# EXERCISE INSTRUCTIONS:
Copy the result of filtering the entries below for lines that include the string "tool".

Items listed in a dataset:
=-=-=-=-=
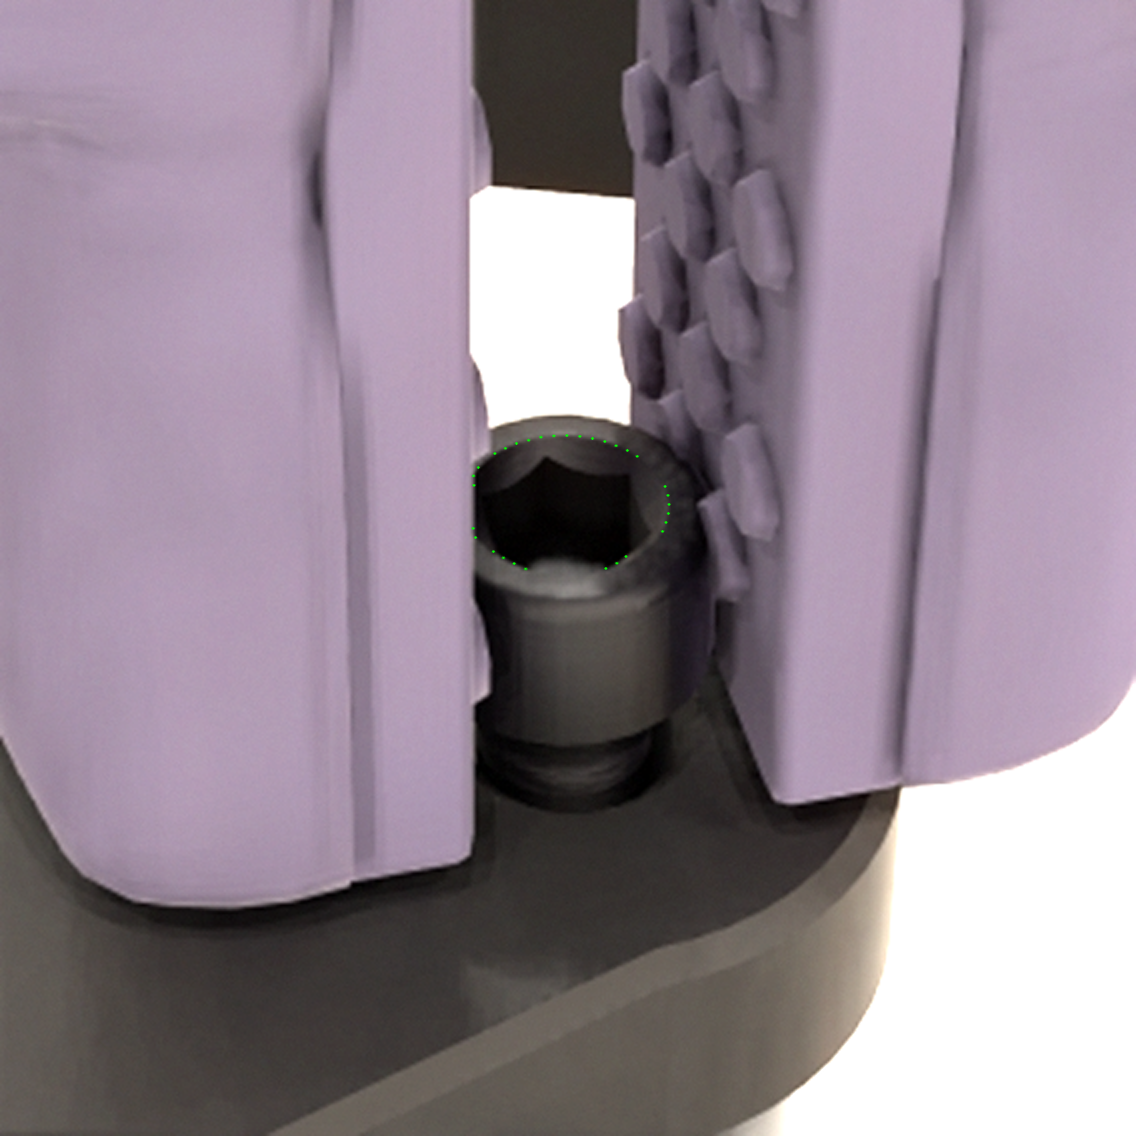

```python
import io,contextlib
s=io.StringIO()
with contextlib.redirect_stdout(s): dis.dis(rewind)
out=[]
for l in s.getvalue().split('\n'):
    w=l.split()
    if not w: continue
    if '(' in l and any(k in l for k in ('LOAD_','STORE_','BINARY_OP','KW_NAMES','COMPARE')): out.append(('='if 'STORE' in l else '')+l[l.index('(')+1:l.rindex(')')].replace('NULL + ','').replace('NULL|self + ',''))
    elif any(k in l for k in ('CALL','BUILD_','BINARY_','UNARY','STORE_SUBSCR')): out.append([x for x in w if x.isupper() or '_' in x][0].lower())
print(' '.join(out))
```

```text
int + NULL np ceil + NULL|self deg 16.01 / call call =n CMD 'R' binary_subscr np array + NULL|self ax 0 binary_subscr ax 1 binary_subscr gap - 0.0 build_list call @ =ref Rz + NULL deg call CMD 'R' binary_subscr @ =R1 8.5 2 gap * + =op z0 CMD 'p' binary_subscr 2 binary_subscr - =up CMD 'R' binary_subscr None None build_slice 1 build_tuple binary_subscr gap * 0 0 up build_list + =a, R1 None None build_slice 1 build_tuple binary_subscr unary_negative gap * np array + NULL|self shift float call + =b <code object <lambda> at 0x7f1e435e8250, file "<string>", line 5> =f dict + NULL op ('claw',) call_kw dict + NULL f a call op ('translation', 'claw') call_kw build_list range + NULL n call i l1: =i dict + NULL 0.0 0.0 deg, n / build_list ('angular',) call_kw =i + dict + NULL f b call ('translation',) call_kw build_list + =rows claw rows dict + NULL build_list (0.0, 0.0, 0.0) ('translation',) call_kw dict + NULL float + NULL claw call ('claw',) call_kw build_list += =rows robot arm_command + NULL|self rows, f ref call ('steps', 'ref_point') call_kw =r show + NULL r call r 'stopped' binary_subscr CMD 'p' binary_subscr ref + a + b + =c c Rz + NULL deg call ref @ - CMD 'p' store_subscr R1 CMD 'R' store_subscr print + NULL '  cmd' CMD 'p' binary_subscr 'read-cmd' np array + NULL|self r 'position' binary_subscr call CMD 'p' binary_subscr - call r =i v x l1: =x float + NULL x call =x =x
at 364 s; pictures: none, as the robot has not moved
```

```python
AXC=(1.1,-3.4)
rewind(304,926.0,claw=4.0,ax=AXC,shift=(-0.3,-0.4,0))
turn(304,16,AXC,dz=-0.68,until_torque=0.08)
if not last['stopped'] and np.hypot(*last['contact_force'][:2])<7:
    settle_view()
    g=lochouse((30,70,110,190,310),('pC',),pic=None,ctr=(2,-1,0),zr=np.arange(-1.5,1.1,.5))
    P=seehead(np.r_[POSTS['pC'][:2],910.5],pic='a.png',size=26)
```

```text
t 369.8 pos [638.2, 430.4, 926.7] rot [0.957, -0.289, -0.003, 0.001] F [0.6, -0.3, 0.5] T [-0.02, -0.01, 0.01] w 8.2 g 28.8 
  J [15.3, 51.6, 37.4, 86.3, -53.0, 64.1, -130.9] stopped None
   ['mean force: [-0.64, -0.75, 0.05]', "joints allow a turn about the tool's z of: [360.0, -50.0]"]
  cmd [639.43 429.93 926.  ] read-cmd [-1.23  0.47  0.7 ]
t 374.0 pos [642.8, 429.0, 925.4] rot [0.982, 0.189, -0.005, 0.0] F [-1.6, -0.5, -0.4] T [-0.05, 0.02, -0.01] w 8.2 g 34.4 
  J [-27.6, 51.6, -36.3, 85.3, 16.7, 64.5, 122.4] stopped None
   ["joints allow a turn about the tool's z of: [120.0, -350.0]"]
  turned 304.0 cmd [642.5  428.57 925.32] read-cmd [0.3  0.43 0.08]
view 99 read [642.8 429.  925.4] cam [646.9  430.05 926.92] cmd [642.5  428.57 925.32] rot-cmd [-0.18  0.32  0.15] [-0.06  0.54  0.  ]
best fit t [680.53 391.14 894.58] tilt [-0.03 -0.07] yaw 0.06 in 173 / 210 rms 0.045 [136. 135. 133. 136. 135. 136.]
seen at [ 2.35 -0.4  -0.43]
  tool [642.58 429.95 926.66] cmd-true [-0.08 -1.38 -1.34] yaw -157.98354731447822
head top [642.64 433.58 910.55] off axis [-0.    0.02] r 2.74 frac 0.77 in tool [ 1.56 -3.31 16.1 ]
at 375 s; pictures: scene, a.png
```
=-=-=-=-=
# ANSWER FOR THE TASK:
   ['mean force: [-0.64, -0.75, 0.05]', "joints allow a turn about the tool's z of: [360.0, -50.0]"]
   ["joints allow a turn about the tool's z of: [120.0, -350.0]"]
  tool [642.58 429.95 926.66] cmd-true [-0.08 -1.38 -1.34] yaw -157.98354731447822
head top [642.64 433.58 910.55] off axis [-0.    0.02] r 2.74 frac 0.77 in tool [ 1.56 -3.31 16.1 ]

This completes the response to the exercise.